Some believe that straightening damage to exterior panels is becoming somewhat of a lost art form. In the pre-unibody era, a large percentage of damaged panels were repaired instead of replaced. For a variety of reasons, many more damaged panels are now being replaced rather than repaired. This doesn’t mean that metal technicians don’t still need to have metal straightening as part of their repair skill set and knowledge base. Straightening an exterior panel when it’s practical can have advantages, some of which may be overlooked at first thought.
This article, part one of a two-part article on straightening exterior panels, discusses the science and theory behind metal shaping and how it relates to straightening damaged panels. Part two of this series will show practical application of this science when straightening a panel and specific procedures used during the straightening process.
Intrusiveness of a Repair
Something that should be considered when making a repair or replace decision is the intrusiveness of the repair. Replacing welded-on exterior panels requires disturbing many factory spot welds, and the factory-applied corrosion protection. While the straightening process will also disturb some corrosion protection, it typically does not in the flange areas where it is the most difficult to properly restore. Because of this, there may be an advantage to straightening a welded-on panel when possible. Depending on the location of the damage on the panel, straightening may also avoid the need to blend the finish into adjacent panels.
So how do you make a decision whether to repair or replace a panel, and how do you proceed once the decision has been made to straighten a panel? First you need to understand a little about the properties of metal, how it is formed, and what happens to it when it is damaged.
Metals, both steel and aluminum, are made up of a basic crystalline structure. The atoms of the metal are bonded together in lattice-like arrangements that form crystals. These individual crystals are then arranged in a granular structure that makes up the metal (see Figure 1). The crystalline and granular structures of metal are in a relaxed state when the metal has not been formed or damaged.
To understand what happens to metal when it is formed or damaged, you need to understand the difference between elastic and plastic deformation. When an external force is applied to the metal it will bend.
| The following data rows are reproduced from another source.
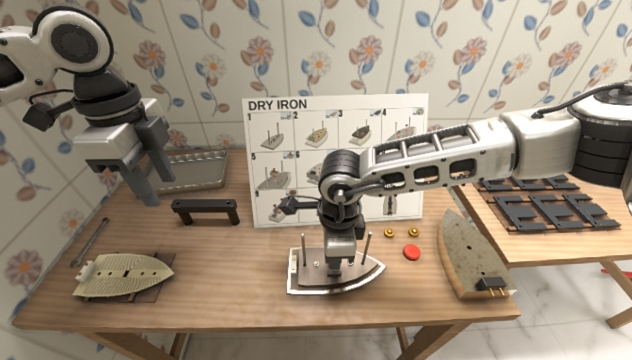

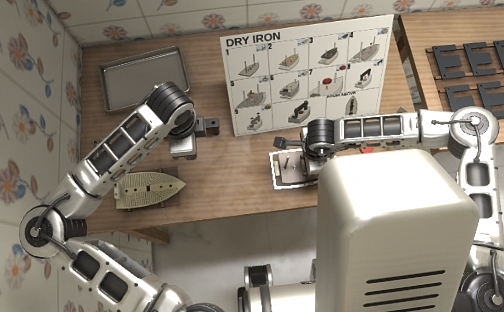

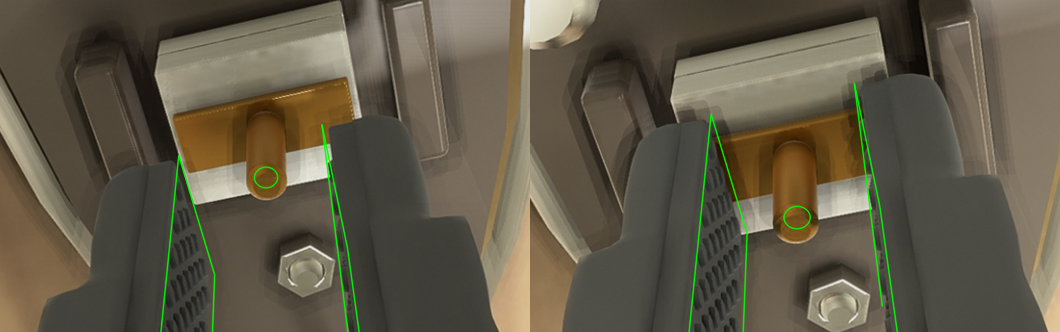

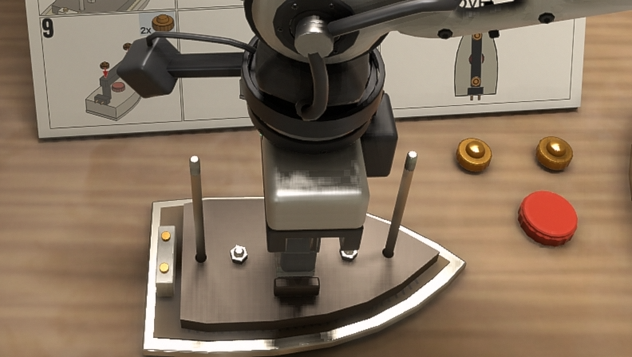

Elastic deformation is when the metal returns to its original shape after the force is removed. There is no permanent change to the crystalline structure of the metal. Once the metal is bent beyond its elastic limit, it is said to be in the plastic deformation range. In the plastic deformation range, the metal will not return to its original shape when the force that is bending it is removed. There has been a permanent change in the crystalline lattice structure of the metal. The individual atoms that make up the crystals have shifted in position in relation to each other and will not shift back when the force is removed. This also causes a change to the grain structure of the metal compressing some grains and stretching others. This change to the grain structure is what causes stress buildup and work hardening of the metal.
If the grains are stretched into the plastic range in one area only, this will place a stress or force on the metal around the stretched area. If the force is great enough, it will also cause the metal around the stretched area to move. This movement will be in the elastic range so it wants to return back to its original shape, but cannot because of the force placed on it by the stretched metal. This places the panel under stress and makes it unstable and unpredictable. This is exactly what causes what we know as the "oil canning" effect.
Two- and Three-Dimensional Shape
Exterior panels are a combination of two-dimensional shape, created by simple bending and rolling of the metal, and three-dimensional shape, created by shrinking and stretching the metal. Two-dimensional shape typically does not require plastic deformation to create, but three-dimensional shape typically does. When panels are hand fabricated, the three-dimensional shape is created first and the two-dimensional shape is refined or added. Panels that are made by pressing into a die create both the two- and three-dimensional shapes at the same time. A simplified way to think of this would be that two-dimensional shape is the length and height of the panel and the basic curvature in one direction only. Three-dimensional shape is the refined shape made up of compound curves, such as the end of a quarter panel around the tail lamp pocket, or a curvature that forms a crown in both the length and height directions at the same time.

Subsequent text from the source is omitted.